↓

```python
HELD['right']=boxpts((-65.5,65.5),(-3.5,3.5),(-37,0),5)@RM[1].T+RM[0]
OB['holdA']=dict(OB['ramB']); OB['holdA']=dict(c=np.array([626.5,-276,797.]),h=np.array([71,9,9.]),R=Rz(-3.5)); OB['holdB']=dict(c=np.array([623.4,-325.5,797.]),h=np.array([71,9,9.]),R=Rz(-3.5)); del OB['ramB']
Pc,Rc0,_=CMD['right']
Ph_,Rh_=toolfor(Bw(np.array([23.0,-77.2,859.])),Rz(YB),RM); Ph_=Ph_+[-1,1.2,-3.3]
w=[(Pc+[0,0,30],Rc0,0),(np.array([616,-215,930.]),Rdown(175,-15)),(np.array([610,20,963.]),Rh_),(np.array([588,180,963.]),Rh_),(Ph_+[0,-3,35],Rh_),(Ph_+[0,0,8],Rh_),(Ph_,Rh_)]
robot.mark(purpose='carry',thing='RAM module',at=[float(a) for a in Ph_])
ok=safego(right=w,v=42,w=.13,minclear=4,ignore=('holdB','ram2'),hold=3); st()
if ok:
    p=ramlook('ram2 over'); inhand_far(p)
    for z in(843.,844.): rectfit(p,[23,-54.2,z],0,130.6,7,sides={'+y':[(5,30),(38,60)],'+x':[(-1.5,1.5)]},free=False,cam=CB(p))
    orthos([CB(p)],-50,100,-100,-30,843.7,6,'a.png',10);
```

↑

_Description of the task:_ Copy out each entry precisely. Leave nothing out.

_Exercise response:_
```python
HELD['right']=boxpts((-65.5,65.5),(-3.5,3.5),(-37,0),5)@RM[1].T+RM[0]
OB['holdA']=dict(OB['ramB']); OB['holdA']=dict(c=np.array([626.5,-276,797.]),h=np.array([71,9,9.]),R=Rz(-3.5)); OB['holdB']=dict(c=np.array([623.4,-325.5,797.]),h=np.array([71,9,9.]),R=Rz(-3.5)); del OB['ramB']
Pc,Rc0,_=CMD['right']
Ph_,Rh_=toolfor(Bw(np.array([23.0,-77.2,859.])),Rz(YB),RM); Ph_=Ph_+[-1,1.2,-3.3]
w=[(Pc+[0,0,30],Rc0,0),(np.array([616,-215,930.]),Rdown(175,-15)),(np.array([610,20,963.]),Rh_),(np.array([588,180,963.]),Rh_),(Ph_+[0,-3,35],Rh_),(Ph_+[0,0,8],Rh_),(Ph_,Rh_)]
robot.mark(purpose='carry',thing='RAM module',at=[float(a) for a in Ph_])
ok=safego(right=w,v=42,w=.13,minclear=4,ignore=('holdB','ram2'),hold=3); st()
if ok:
    p=ramlook('ram2 over'); inhand_far(p)
    for z in(843.,844.): rectfit(p,[23,-54.2,z],0,130.6,7,sides={'+y':[(5,30),(38,60)],'+x':[(-1.5,1.5)]},free=False,cam=CB(p))
    orthos([CB(p)],-50,100,-100,-30,843.7,6,'a.png',10);
```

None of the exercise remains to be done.